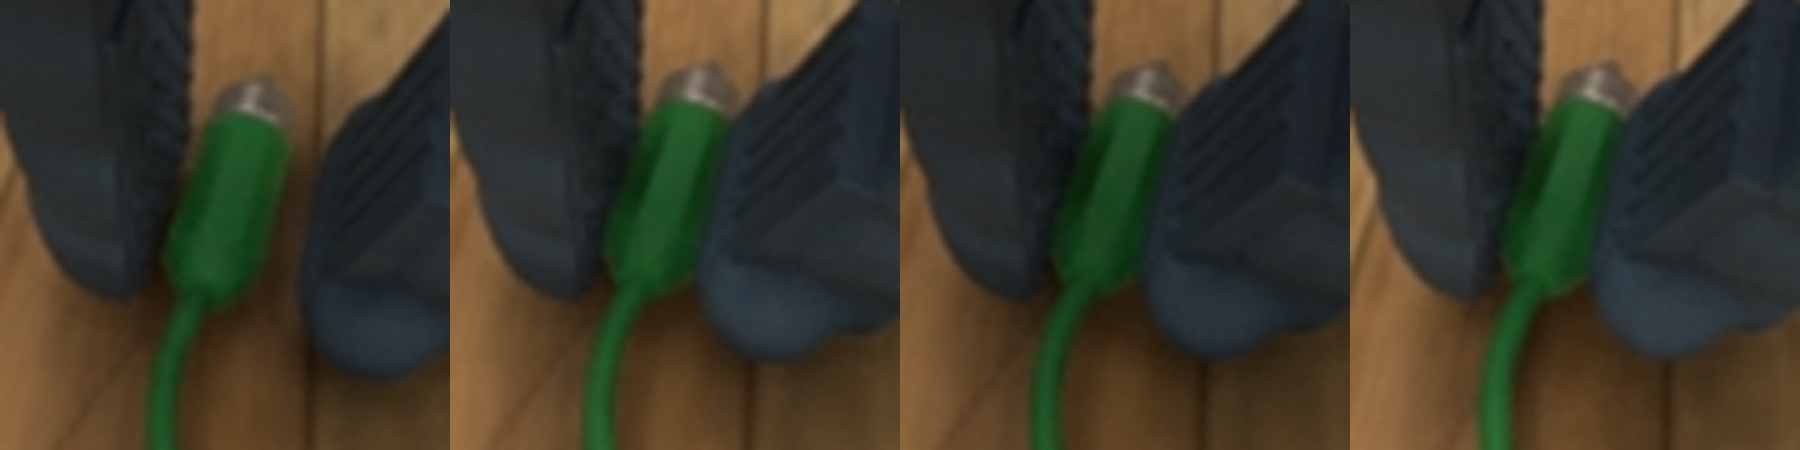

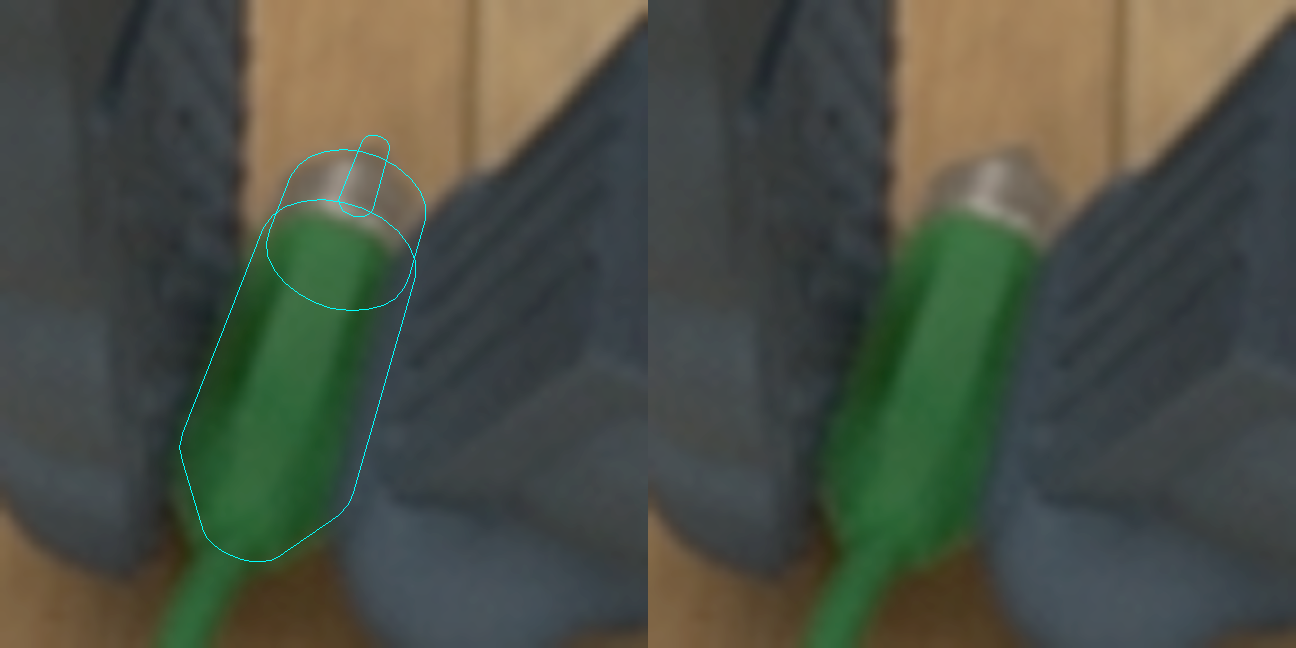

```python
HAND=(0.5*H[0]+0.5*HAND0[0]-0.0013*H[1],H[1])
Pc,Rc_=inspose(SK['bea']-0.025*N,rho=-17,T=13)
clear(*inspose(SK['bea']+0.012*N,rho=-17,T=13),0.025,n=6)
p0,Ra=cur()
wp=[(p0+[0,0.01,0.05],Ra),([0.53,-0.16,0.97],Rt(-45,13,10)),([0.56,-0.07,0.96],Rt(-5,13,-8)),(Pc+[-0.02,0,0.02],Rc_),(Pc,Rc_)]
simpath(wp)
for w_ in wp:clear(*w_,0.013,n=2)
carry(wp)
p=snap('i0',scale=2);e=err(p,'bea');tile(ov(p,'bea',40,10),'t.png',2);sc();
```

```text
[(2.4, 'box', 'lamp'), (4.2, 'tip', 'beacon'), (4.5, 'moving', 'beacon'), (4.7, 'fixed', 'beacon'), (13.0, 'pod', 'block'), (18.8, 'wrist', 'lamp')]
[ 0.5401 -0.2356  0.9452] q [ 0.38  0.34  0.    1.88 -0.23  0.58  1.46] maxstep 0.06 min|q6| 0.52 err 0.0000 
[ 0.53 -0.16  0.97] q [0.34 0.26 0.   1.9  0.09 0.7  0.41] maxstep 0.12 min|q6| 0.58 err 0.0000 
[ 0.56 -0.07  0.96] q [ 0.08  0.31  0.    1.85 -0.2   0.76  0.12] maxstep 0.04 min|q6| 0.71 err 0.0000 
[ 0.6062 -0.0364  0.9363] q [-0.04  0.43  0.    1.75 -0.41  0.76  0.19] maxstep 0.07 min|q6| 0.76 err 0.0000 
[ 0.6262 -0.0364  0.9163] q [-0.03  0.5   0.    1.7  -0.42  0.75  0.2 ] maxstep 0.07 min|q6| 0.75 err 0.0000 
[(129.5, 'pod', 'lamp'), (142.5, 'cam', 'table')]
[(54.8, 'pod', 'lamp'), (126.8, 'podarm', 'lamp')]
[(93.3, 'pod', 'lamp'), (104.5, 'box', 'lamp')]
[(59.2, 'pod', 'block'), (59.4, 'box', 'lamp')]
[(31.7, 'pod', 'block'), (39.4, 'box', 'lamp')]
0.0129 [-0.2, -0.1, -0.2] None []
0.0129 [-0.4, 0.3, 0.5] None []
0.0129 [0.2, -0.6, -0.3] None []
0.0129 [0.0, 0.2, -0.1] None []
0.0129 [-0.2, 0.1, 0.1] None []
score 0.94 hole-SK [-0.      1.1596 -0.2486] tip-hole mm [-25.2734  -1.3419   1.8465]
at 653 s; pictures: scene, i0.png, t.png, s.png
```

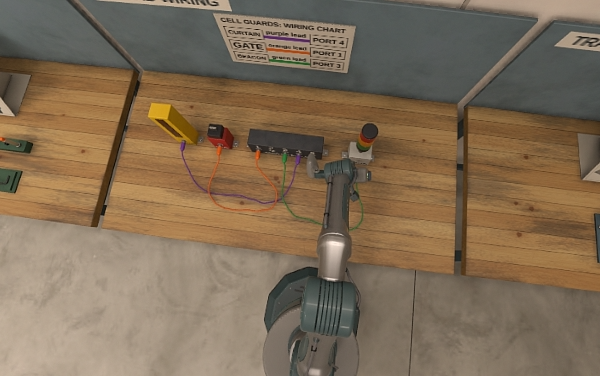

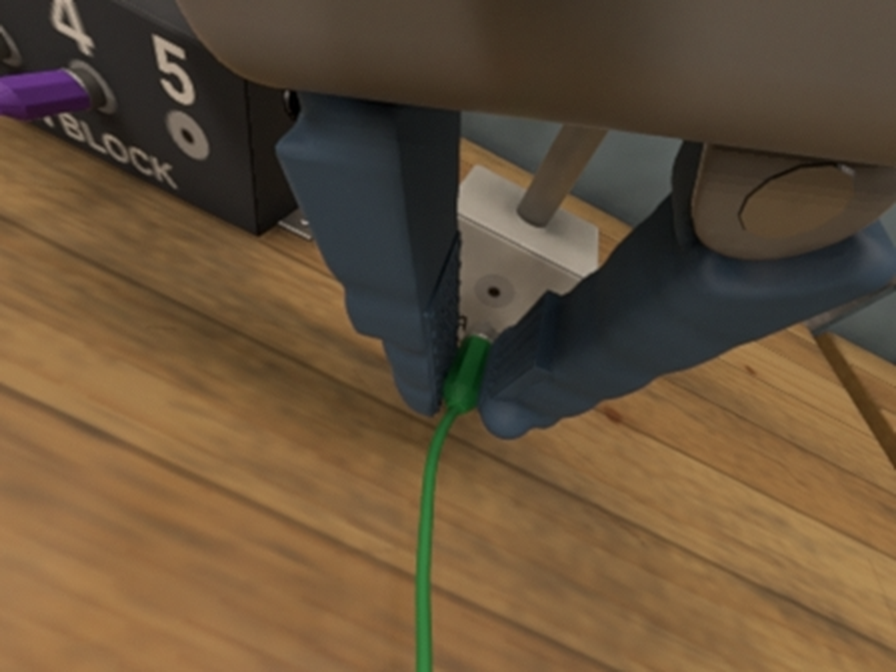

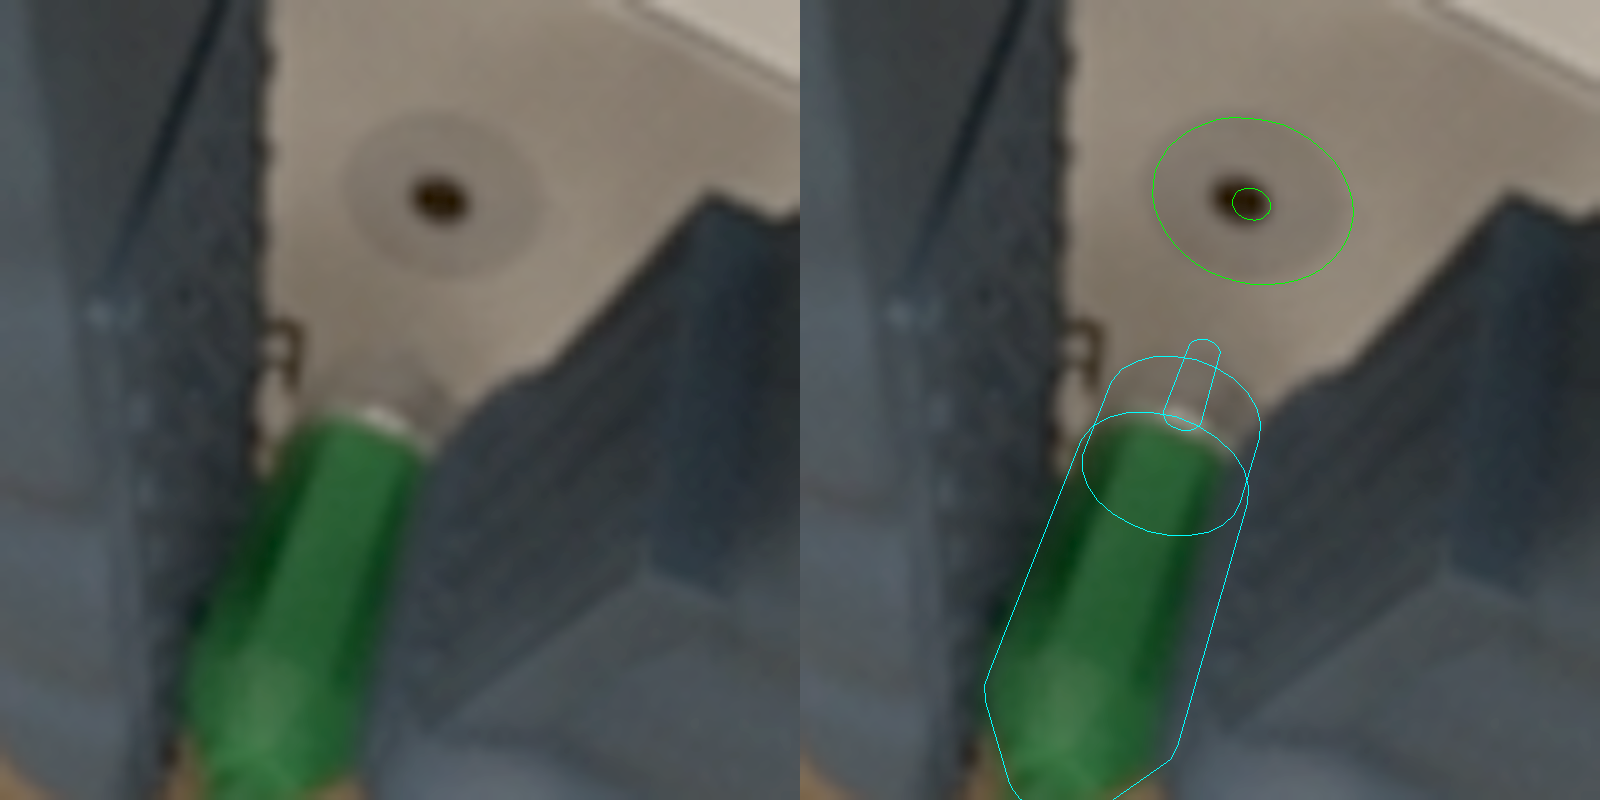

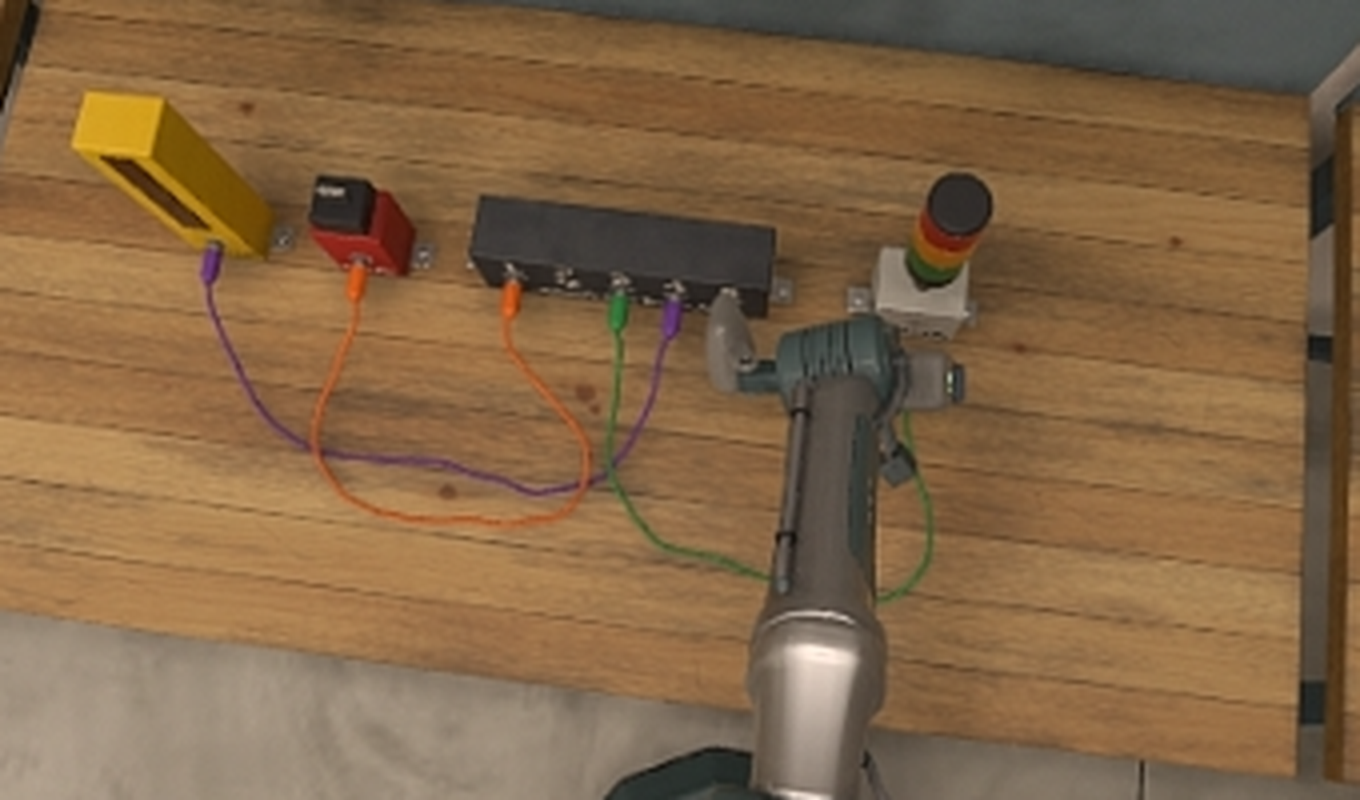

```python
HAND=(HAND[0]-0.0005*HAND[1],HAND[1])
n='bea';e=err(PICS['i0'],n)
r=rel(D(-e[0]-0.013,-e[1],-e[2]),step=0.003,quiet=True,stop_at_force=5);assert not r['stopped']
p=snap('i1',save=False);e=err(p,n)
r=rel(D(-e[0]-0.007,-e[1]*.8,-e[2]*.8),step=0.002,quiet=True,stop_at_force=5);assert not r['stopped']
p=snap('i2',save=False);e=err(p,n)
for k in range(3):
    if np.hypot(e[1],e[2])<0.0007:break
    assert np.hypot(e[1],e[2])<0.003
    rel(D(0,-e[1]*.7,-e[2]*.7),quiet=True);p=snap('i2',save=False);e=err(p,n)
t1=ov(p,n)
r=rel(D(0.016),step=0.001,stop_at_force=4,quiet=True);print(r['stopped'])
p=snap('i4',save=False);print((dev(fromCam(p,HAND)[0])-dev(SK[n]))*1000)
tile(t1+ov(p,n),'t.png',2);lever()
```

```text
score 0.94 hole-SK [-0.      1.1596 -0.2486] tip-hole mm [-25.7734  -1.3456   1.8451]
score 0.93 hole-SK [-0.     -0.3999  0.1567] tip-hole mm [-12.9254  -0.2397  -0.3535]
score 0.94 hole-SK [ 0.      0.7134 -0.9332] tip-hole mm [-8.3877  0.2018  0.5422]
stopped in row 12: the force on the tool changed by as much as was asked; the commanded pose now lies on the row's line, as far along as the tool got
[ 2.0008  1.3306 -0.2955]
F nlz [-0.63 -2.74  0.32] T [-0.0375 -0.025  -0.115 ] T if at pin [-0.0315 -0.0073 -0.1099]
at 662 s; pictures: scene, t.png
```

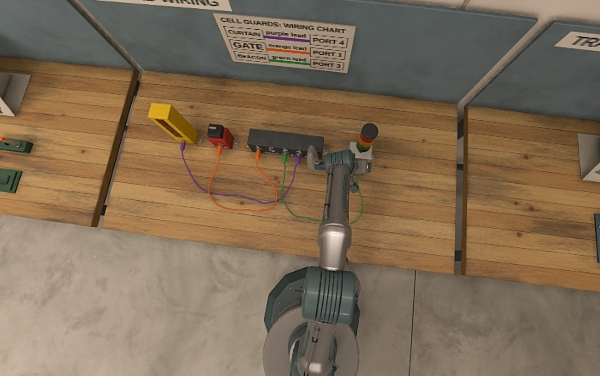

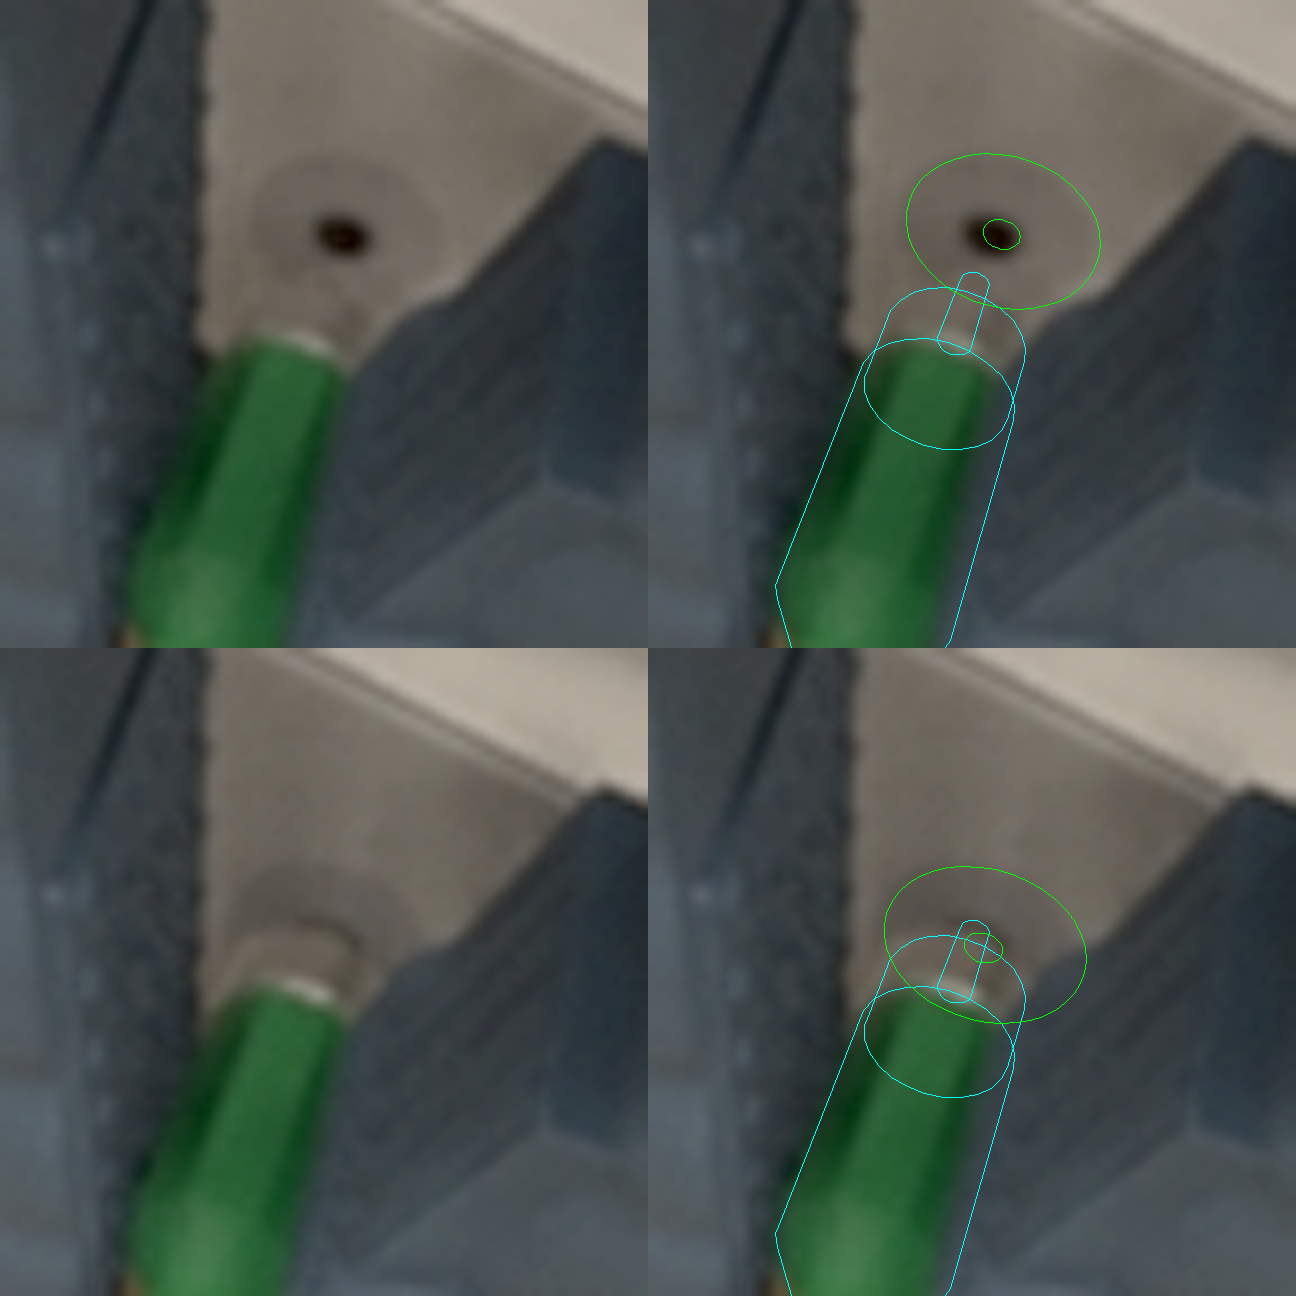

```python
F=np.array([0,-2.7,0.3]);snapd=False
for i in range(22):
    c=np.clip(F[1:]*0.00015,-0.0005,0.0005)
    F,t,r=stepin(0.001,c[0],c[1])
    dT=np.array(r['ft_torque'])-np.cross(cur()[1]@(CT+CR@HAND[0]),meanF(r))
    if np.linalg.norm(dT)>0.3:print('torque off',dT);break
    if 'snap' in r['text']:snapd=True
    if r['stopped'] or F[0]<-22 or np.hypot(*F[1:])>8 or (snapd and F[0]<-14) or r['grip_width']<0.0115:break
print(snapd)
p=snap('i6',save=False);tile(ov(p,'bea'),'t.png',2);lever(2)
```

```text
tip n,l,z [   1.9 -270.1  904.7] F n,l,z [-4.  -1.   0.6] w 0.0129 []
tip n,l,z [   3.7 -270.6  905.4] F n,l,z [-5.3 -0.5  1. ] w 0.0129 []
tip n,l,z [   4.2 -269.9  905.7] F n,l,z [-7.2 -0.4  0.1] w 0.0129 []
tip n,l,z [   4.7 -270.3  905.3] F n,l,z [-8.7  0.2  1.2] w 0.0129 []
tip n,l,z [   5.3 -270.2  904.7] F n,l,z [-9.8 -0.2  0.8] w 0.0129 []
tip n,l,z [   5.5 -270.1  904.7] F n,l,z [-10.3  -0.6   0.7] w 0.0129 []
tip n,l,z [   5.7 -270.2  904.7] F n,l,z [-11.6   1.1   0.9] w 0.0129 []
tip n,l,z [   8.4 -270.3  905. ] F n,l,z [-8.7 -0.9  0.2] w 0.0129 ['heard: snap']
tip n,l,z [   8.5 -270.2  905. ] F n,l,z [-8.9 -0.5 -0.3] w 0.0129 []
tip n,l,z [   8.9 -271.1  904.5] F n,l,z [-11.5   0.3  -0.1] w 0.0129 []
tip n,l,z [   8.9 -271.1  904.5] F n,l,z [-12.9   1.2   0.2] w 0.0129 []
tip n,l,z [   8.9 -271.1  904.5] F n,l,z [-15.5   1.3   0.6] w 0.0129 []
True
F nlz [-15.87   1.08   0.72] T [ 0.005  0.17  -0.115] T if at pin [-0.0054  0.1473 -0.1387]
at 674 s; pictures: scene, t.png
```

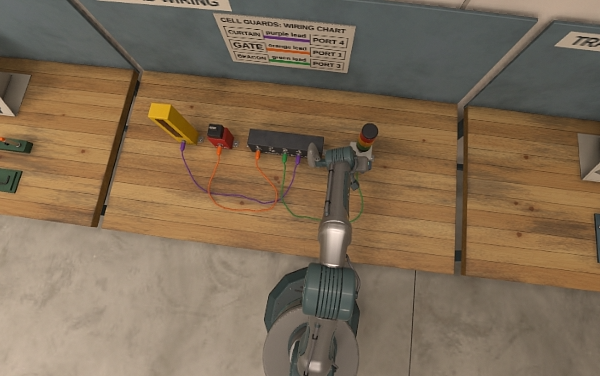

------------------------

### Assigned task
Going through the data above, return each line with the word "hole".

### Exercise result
score 0.94 hole-SK [-0.      1.1596 -0.2486] tip-hole mm [-25.2734  -1.3419   1.8465]
score 0.94 hole-SK [-0.      1.1596 -0.2486] tip-hole mm [-25.7734  -1.3456   1.8451]
score 0.93 hole-SK [-0.     -0.3999  0.1567] tip-hole mm [-12.9254  -0.2397  -0.3535]
score 0.94 hole-SK [ 0.      0.7134 -0.9332] tip-hole mm [-8.3877  0.2018  0.5422]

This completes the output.